CTRL-A: Give your morals a rest, we all need a little freakiness

by David Holub

“I think I saw the outline of my neighbor’s penis in his pleather pants.”

That was an actual line I heard after the Snowdown Follies on Tuesday night at the Strater Theatre. Normally, it’s the kind of comment I’d deem rude or sophomoric. But after the Follies, through all the crassness, low-brow hijinks, innuendo, debauchery and hyper-sexualization of, well, everything, it struck me as precisely the sentiment that makes the Follies – and as an extension, Snowdown – special, great even.

As we know by now, Snowdown has become the time of year – maybe the only time of year – when we give ourselves and our neighbors permission to let the freakiness come out, where social niceties don’t apply, when we shed pleasantries, where decorum is given temporary reprieve, where a what-happens-at-Snowdown-stays-at-Snowdown attitude pervades.

Snowdown gives us a chance to become the performers, the fashion models, the costume designers, the exhibitionists, to do things we might not normally do, to get a tad crazier than we might on your average Thursday.

The Follies, the year’s hot ticket, are all of that in the purest, most concentrated form. These are normal people, your bank tellers and mechanics and dental hygienists and landlords. And there they are for all to see, lying onstage, writhing like Madonna in a wedding dress; making dirty jokes dressed as the governor; or wearing a goofy cowboy costume, singing a mean-spirited, crass song that manages to be both misogynist and homophobic.

I’ll admit: I’m a comedy snob. Like a huge, off-putting, not-fun-to-be-around comedy snob. In theory, the Follies are definitely not my brand. But for the sake of the performers, thank god we have sewer plant issues in this town or else performers would have had to try even harder to incorporate all those poopy and pee-pee jokes into their acts. And I’d say there were a few more artificial phalluses than I expected. Just when I thought there would be no more fake penisia, they just kept keep growing out of people’s pants.

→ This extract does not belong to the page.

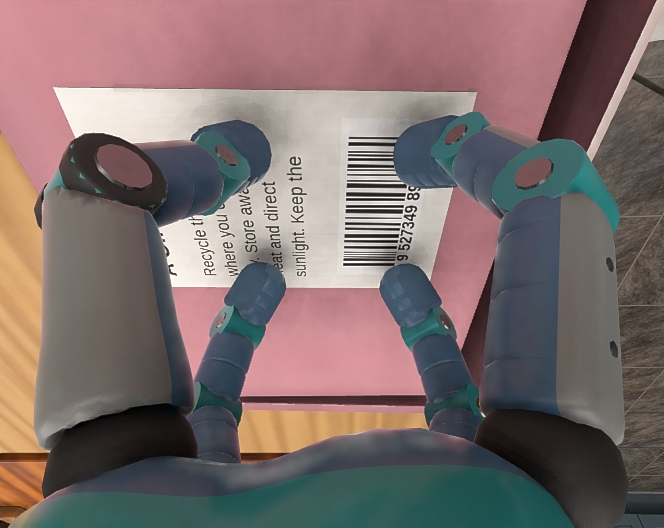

We never saw it, but I suspect even the host playing Caitlyn Jenner was wearing one, just to get into character. (Though I was confused the whole time: It seems like the whole point of having one host play Bruce Jenner and the other Caitlyn would be for a woman to play Bruce – which she clearly was – but for a man to play Caitlyn. Seems obvious, right?)

But the atmosphere, the energy in the air, the raucousness was electric, and I found myself playing along, whooping, whistling, booing, hissing, heckling (Donald Trump, mainly).

My favorite act of the night was the set of dancers disguised beneath what looked like body-sized pillow cases, working their arms and legs in coordination to an ’80s Top 40 medley. I could only wonder where the idea came from. With the ’80s on my mind, it was as if I’d seen it as small child in a toothpaste commercial, people dancing inside oversized pillowcases and it all made weird, dream-like, trippy sense.

The performers certainly fed off the energy in the theater and returned it graciously to the audience, which then gave it all back to the performers to create a reciprocal feedback loop of bawdy, refreshing raucousness.

And isn’t that the excessive essence of Snowdown itself, where we feed off the communal energy. We put weeks and months of effort into our costumes, our performances, because we know we won’t be the only ones.

Follies performers aren’t pros, just regular people who’ve admirably put themselves out there to do something fun, courageous, outrageous. You might see these people this time next week, maybe it’s at yoga or maybe they’re stocking shelves or selling you a car. You’ll think, “Where do I know that person from?” And then an image of them in a bad wig pops into your head and you’ll say, “Ah, Snowdown.”